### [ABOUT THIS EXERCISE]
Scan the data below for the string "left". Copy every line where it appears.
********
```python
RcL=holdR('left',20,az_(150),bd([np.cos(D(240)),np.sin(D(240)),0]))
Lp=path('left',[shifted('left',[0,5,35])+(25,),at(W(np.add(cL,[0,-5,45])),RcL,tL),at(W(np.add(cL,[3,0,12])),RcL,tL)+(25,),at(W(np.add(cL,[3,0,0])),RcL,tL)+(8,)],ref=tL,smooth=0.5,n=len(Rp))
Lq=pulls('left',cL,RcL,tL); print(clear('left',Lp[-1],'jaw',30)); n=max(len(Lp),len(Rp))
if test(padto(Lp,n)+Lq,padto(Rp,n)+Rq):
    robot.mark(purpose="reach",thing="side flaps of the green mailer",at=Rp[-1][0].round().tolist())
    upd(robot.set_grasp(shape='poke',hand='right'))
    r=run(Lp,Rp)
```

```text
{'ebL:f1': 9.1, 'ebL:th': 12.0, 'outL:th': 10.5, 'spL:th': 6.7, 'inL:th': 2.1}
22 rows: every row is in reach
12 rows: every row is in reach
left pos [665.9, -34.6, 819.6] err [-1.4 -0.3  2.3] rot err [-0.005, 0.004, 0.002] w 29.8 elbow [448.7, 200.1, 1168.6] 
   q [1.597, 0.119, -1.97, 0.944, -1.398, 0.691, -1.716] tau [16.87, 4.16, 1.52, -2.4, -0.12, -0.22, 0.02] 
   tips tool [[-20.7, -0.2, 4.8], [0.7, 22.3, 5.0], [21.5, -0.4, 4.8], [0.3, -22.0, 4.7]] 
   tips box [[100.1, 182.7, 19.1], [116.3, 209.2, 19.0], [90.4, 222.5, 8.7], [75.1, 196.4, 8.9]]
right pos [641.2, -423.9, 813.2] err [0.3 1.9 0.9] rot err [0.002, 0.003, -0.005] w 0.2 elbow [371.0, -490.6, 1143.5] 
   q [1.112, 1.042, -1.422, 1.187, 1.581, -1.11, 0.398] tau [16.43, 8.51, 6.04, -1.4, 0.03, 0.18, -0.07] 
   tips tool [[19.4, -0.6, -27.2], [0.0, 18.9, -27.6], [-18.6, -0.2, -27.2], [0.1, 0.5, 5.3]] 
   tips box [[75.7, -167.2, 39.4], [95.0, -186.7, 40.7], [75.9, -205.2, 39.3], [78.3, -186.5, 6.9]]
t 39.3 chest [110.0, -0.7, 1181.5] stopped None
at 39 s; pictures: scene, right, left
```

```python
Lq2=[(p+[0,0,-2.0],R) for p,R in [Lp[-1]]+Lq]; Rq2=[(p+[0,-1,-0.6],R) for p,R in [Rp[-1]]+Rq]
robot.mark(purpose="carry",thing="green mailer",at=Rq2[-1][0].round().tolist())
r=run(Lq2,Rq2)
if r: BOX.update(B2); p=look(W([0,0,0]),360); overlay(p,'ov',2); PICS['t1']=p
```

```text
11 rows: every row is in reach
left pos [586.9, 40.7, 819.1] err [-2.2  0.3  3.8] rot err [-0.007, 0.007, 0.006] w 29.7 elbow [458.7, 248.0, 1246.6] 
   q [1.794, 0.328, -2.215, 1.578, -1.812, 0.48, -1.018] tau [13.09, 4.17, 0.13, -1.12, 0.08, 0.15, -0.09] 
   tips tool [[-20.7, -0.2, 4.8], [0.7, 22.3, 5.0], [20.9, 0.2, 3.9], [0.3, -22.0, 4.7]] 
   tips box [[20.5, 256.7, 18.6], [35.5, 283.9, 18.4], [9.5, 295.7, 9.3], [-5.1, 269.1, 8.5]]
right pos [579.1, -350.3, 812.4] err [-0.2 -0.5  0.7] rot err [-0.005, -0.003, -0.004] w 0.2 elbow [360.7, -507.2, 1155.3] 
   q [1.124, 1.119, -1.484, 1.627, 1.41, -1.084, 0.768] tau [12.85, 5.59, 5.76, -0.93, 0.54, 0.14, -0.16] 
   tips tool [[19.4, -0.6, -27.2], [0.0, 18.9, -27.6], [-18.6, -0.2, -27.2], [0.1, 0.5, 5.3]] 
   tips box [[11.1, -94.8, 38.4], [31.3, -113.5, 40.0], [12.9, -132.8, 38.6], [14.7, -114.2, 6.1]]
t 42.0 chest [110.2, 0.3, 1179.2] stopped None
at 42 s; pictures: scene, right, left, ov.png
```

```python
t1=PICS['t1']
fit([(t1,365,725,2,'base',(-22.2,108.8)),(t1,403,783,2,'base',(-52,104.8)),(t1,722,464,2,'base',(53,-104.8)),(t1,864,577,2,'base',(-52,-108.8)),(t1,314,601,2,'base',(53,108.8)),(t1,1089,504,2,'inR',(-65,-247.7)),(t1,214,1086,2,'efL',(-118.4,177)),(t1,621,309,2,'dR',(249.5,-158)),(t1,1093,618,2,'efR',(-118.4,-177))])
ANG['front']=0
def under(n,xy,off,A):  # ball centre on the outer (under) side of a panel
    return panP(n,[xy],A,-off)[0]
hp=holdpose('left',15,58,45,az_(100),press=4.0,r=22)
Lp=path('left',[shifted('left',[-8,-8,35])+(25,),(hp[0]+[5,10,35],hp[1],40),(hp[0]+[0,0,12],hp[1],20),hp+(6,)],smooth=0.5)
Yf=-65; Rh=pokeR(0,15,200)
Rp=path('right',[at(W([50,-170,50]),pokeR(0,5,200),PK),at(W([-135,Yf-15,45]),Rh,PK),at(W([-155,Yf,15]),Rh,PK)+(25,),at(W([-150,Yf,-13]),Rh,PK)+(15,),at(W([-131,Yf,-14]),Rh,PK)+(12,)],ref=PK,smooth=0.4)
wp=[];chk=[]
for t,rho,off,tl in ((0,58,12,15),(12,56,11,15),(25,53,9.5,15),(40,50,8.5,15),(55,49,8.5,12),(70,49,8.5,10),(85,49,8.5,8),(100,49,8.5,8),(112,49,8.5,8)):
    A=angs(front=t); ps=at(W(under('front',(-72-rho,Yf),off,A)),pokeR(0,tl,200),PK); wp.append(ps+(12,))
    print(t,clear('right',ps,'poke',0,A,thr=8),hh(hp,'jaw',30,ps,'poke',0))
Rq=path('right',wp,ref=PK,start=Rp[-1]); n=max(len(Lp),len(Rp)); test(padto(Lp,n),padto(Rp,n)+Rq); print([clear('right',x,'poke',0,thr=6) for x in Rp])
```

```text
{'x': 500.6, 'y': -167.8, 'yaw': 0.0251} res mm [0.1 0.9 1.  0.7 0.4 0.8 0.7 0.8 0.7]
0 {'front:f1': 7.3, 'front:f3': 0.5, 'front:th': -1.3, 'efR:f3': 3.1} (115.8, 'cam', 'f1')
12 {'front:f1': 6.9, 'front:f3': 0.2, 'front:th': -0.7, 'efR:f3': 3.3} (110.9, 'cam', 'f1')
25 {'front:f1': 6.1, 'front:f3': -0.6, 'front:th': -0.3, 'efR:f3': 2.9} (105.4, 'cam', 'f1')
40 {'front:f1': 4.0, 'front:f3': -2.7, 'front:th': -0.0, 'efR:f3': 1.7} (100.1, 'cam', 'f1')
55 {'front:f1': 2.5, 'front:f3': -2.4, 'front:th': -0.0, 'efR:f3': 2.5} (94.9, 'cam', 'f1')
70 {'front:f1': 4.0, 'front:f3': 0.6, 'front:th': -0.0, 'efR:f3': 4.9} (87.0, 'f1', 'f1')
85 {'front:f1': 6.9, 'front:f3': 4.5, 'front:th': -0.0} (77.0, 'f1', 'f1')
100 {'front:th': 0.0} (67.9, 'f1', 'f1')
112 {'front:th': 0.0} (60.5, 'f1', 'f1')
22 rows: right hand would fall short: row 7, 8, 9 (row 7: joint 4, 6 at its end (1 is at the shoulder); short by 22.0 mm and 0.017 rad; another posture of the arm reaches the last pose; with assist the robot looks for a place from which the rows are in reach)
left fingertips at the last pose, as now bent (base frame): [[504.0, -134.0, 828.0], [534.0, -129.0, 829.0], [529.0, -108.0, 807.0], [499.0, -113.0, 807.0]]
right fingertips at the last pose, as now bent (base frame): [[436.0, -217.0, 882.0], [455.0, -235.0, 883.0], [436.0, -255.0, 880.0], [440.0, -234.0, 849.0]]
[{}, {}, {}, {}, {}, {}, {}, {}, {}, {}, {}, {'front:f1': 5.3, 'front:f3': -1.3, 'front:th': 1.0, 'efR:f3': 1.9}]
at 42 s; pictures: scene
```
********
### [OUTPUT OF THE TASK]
RcL=holdR('left',20,az_(150),bd([np.cos(D(240)),np.sin(D(240)),0]))
Lp=path('left',[shifted('left',[0,5,35])+(25,),at(W(np.add(cL,[0,-5,45])),RcL,tL),at(W(np.add(cL,[3,0,12])),RcL,tL)+(25,),at(W(np.add(cL,[3,0,0])),RcL,tL)+(8,)],ref=tL,smooth=0.5,n=len(Rp))
Lq=pulls('left',cL,RcL,tL); print(clear('left',Lp[-1],'jaw',30)); n=max(len(Lp),len(Rp))
left pos [665.9, -34.6, 819.6] err [-1.4 -0.3  2.3] rot err [-0.005, 0.004, 0.002] w 29.8 elbow [448.7, 200.1, 1168.6] 
at 39 s; pictures: scene, right, left
left pos [586.9, 40.7, 819.1] err [-2.2  0.3  3.8] rot err [-0.007, 0.007, 0.006] w 29.7 elbow [458.7, 248.0, 1246.6] 
at 42 s; pictures: scene, right, left, ov.png
hp=holdpose('left',15,58,45,az_(100),press=4.0,r=22)
Lp=path('left',[shifted('left',[-8,-8,35])+(25,),(hp[0]+[5,10,35],hp[1],40),(hp[0]+[0,0,12],hp[1],20),hp+(6,)],smooth=0.5)
left fingertips at the last pose, as now bent (base frame): [[504.0, -134.0, 828.0], [534.0, -129.0, 829.0], [529.0, -108.0, 807.0], [499.0, -113.0, 807.0]]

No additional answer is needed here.